For the last few years, Denver has been grappling with an increasing homeless population. In 2016, some 3,631 people reported living without a home in Denver County.

City officials and advocates for the homeless say skyrocketing housing costs, a booming economy and Denver’s geographical location have helped fuel the increase. Others say the state’s legalization of marijuana has contributed to it as well.

The Laundry Truck, which washes clothes at no charge, is the latest in a series of innovative approaches the city and local nonprofits are taking toward homelessness. There are now sidewalk storage lockers, a mobile restroom program and a special court, to clear warrants, held inside a rescue mission.

A Tiny Home Village is scheduled to open this month, offering a dozen 8-by-12 houses for the homeless. The city’s Central Library, a magnet for the homeless, employs two full-time social workers to address their needs.

“The mayor has said we can’t build our way out of this crisis, so we need to be more creative,” said Scott Kerr of Bayaud Enterprises, a Denver nonprofit that operates the Laundry Truck.

The organization’s executive director, David Henninger, said the one thing the homeless have in common is trauma, sometimes compounded by prison or unemployment. “We are taking one more worry from them,” he said.

The truck began life as a document-shredding vehicle. Kerr sensed it had potential. A mobile barber shop? Mobile showers? Mobile sleeping quarters?

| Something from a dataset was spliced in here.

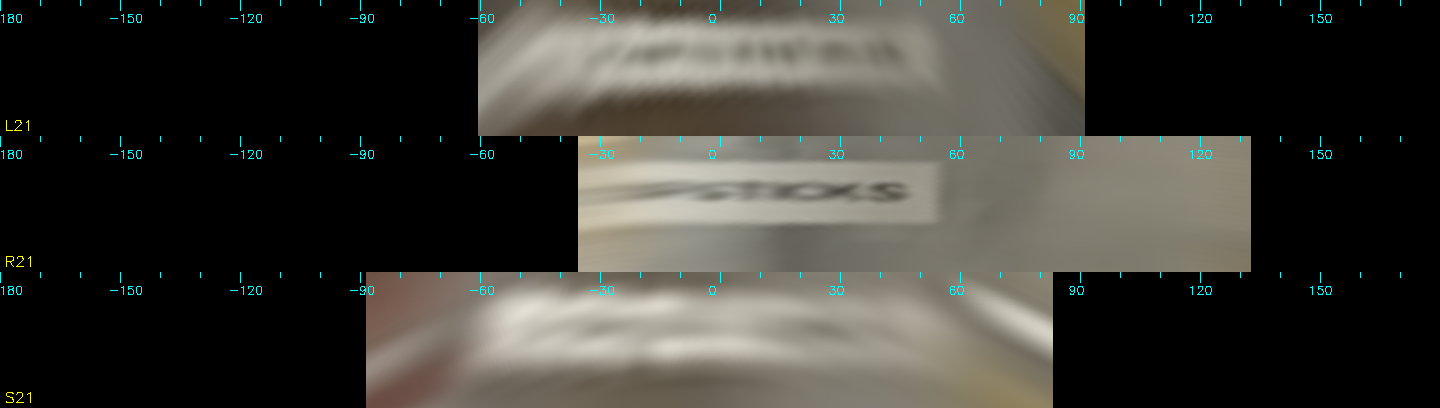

After talking with advocates for the homeless, he hit upon the idea of a mobile laundromat.

But aside from a laundry truck in Australia and a much smaller one in Snohomish County, Wash., there was little expertise to draw upon.

“You need 13,000 watts running through the truck to make it work,” said Tim Reinen, executive director of Radian Inc., a nonprofit design group that worked with Bayaud on the truck. “Then you have six dryers operating simultaneously at 120 degrees heated by propane.”

And an 800-pound generator mounted underneath.

After several redesigns and $90,000 in donations, the truck hit the streets in April. Denver Water, a city utility, lets it hook up to fire hydrants for water and provides a meter to measure how much it uses. Since then the truck has washed 660 loads, or about 10,000 pounds of laundry.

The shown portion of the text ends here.